The Midwinter Constellation
Edited & Collected by Becca Klaver
Introduction
On December 22, 2018, the 40th anniversary of Bernadette Mayer's writing of her epic of dailiness, Midwinter Day, 31 women poets joined me in typing into six Google Docs labeled Dreams, Morning, Noontime, Afternoon, Evening, and Night, following the six-part structure of Mayer's book. We composed or copy-pasted alongside each other all day, dozens of cursors blinking in a virtual happening.
I'd proposed the collaboration first of all as a way to bring attention to Midwinter Day, still "one of the unacknowledged masterpieces of late-twentieth-century writing in English," as the Dictionary of Literary Biography put it decades ago. Proof that this lack of recognition persisted had arrived in the summer of 2018, when AWP rejected my panel proposal for a 40th anniversary celebration; this snubbing only further fueled my desire to show how important the book is to so many poets — and to poetry.

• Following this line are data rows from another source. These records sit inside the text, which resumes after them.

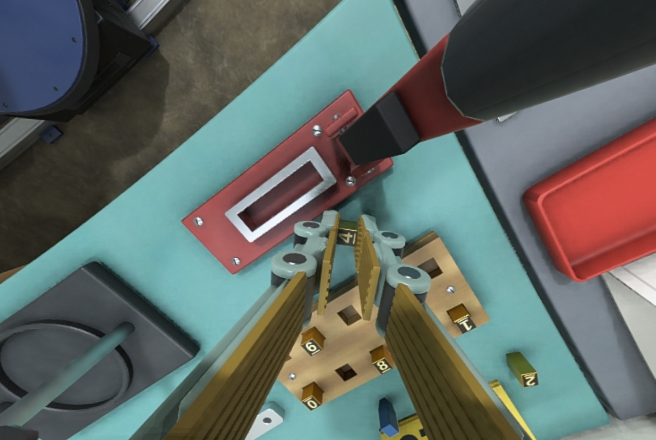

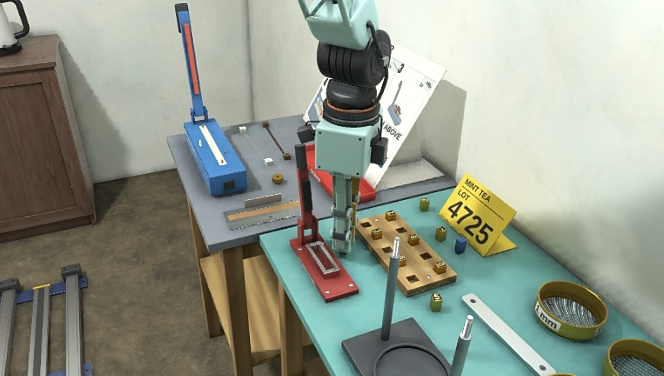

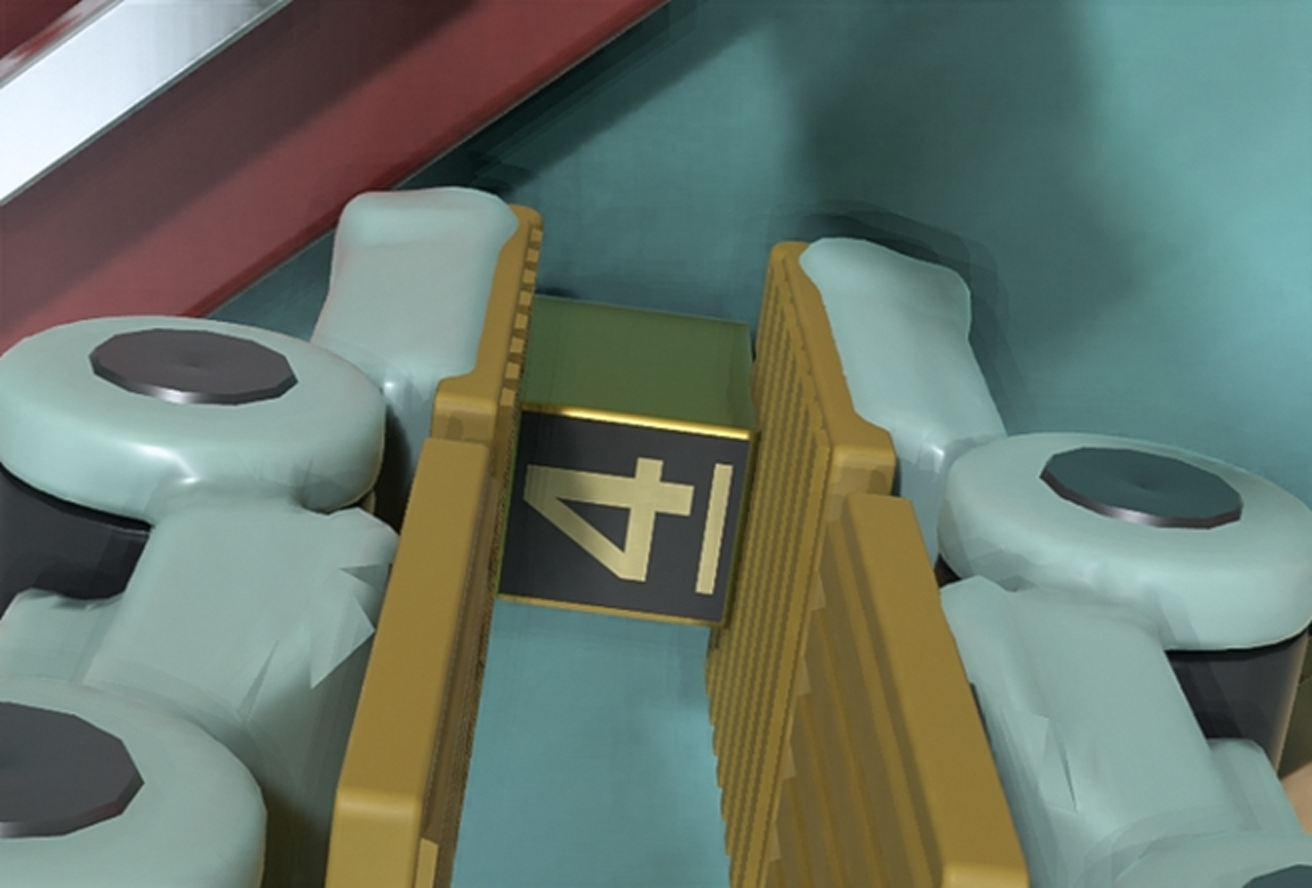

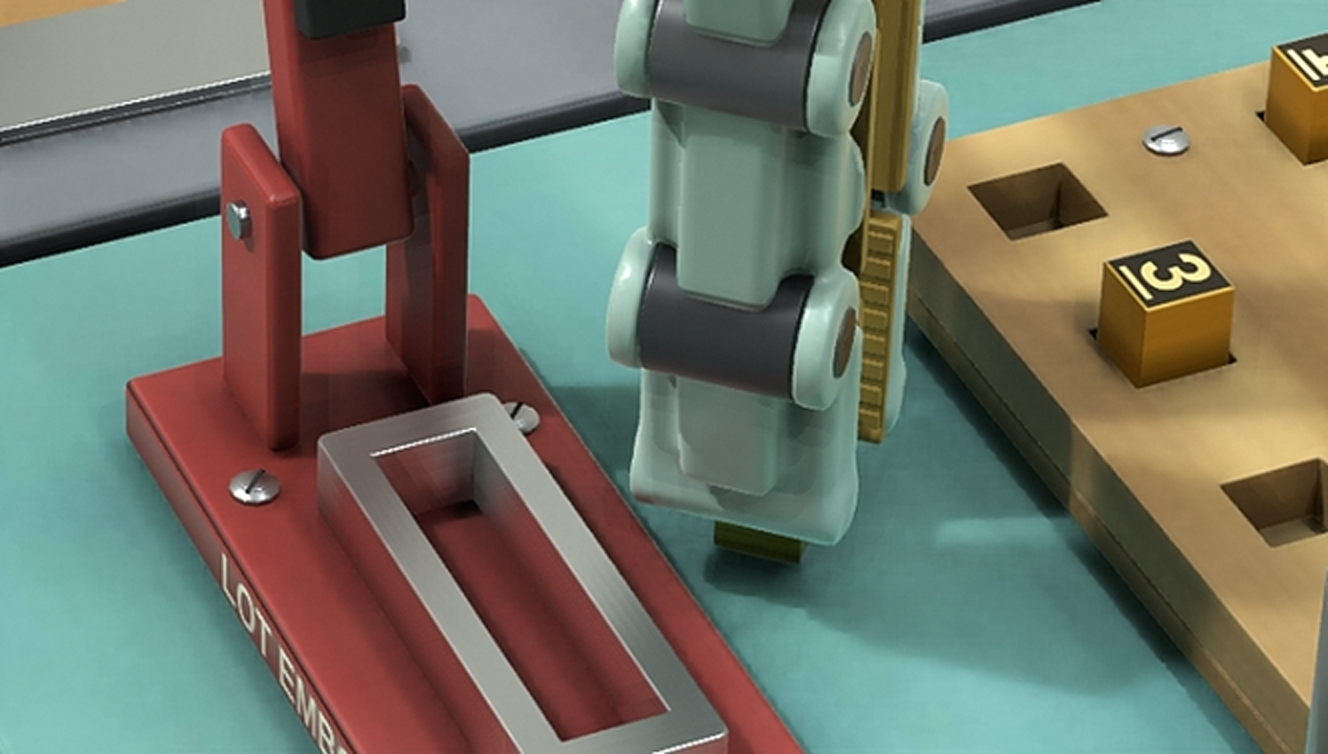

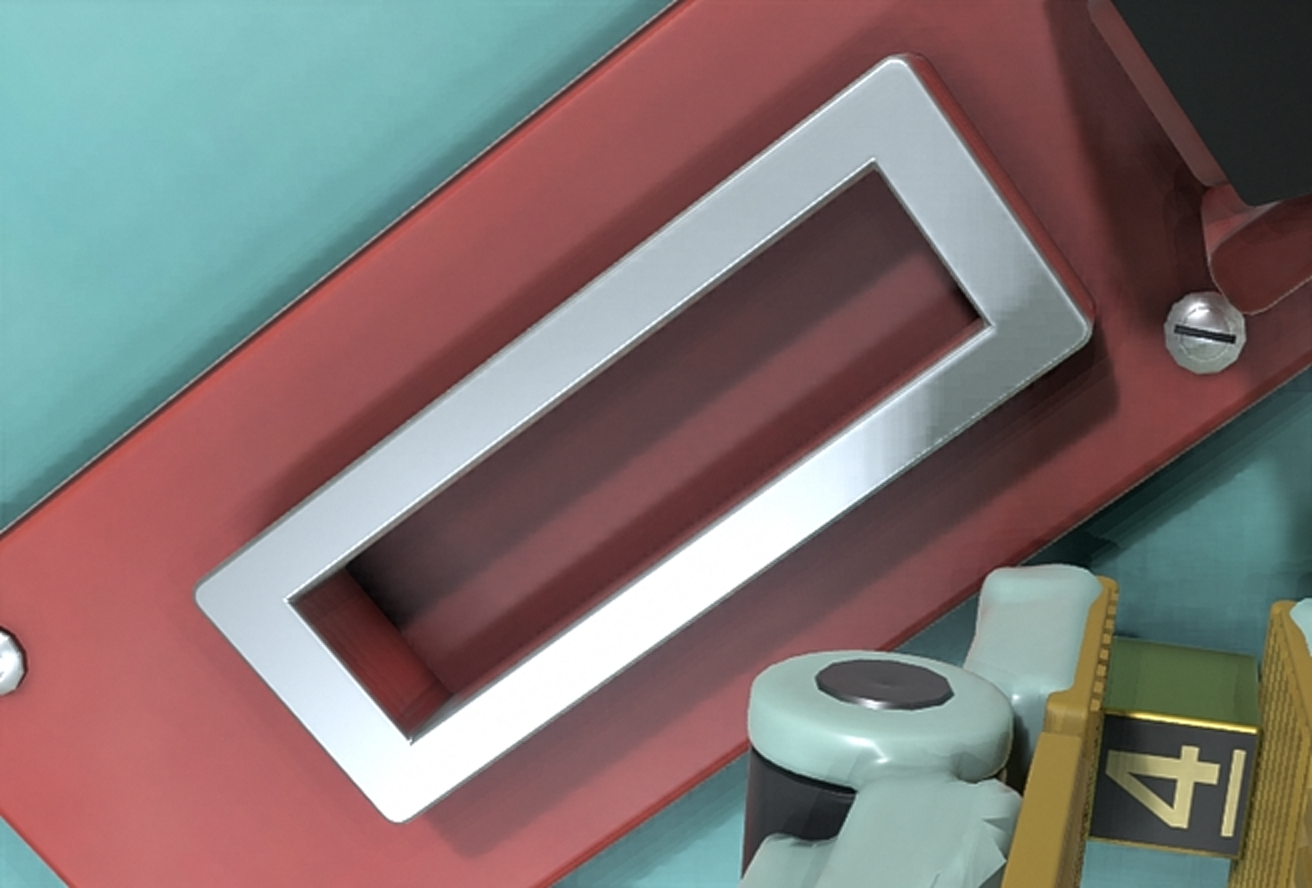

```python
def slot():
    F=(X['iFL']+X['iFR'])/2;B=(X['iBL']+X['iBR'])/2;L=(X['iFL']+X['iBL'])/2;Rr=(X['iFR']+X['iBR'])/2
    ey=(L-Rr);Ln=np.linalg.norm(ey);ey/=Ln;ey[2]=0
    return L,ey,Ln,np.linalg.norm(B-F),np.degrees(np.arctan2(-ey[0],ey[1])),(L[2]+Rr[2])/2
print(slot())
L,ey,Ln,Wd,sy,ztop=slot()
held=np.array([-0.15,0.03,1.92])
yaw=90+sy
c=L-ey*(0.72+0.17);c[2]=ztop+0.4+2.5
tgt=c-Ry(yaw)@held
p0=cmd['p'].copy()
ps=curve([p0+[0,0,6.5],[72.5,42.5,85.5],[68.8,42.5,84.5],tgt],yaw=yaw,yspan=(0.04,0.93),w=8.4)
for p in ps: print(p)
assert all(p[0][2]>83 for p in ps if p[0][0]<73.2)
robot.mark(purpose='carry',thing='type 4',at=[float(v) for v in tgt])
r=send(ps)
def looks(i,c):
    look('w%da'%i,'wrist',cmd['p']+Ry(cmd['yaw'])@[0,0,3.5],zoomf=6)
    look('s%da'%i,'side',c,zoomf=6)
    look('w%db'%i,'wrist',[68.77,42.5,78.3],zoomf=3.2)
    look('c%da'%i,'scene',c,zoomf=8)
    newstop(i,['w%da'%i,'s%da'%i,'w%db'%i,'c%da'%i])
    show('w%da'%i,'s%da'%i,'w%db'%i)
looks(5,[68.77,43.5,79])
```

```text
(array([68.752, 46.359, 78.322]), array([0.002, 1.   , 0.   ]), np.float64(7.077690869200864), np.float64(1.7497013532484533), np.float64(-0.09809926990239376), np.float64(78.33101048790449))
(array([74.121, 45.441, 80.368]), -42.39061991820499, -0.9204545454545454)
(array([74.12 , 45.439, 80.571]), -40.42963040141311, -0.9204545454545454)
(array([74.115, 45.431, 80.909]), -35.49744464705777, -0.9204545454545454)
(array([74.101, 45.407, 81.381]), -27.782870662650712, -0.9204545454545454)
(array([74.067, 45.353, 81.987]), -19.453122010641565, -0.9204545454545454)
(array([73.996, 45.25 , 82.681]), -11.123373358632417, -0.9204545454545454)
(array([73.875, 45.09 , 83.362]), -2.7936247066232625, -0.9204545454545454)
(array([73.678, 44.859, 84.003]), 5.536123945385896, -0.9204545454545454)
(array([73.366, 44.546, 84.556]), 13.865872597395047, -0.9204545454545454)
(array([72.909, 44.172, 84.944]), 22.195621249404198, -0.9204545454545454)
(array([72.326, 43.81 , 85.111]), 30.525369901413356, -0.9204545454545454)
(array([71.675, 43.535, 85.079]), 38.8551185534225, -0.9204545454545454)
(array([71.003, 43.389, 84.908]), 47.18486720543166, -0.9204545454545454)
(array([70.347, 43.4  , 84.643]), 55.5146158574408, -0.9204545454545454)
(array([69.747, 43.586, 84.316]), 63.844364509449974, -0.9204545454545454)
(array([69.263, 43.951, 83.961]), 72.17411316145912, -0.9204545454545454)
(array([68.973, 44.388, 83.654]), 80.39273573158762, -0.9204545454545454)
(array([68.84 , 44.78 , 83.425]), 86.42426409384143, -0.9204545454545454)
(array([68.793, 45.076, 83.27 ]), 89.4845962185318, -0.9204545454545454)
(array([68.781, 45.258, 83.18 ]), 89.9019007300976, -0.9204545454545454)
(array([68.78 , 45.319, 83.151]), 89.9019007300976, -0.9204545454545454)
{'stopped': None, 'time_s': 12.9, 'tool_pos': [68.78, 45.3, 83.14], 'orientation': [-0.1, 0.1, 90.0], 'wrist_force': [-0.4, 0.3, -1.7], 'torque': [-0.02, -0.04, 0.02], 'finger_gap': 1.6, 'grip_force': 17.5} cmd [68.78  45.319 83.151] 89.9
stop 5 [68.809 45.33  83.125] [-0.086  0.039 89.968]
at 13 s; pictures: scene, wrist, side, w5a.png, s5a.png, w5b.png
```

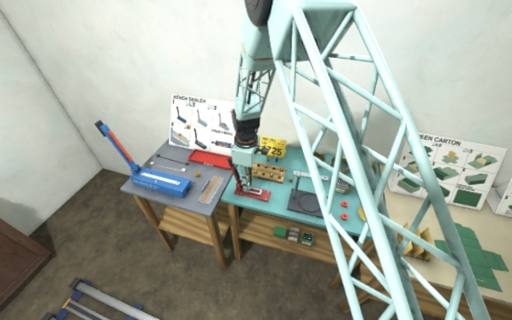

In writing our homage, Midwinter Constellation, I also hoped to understand more fully — not by analyzing, but by reenacting — the magic of Midwinter Day. I wanted to find out all over again whether, and how, "the day like the dream has everything in it," as Mayer writes.1 Later, I understood that I had been addressing a deprivation. I was trying to borrow some of the book's power to reanimate the social life of poetry, now so often diluted and distorted, sapped of any possibility of meaningful exchange, because of social media. Where were the textures of people's real lives in the infinite scroll that is designed to starve us of a desire for belonging, meanwhile mimicking the appearance of connection? In the end, I experienced our virtual collaboration as a sort of anti-feed. All the intimacy that I'd go to social media hoping to find, only for it to be turned into a product or otherwise rebuked, was there in the shared documents.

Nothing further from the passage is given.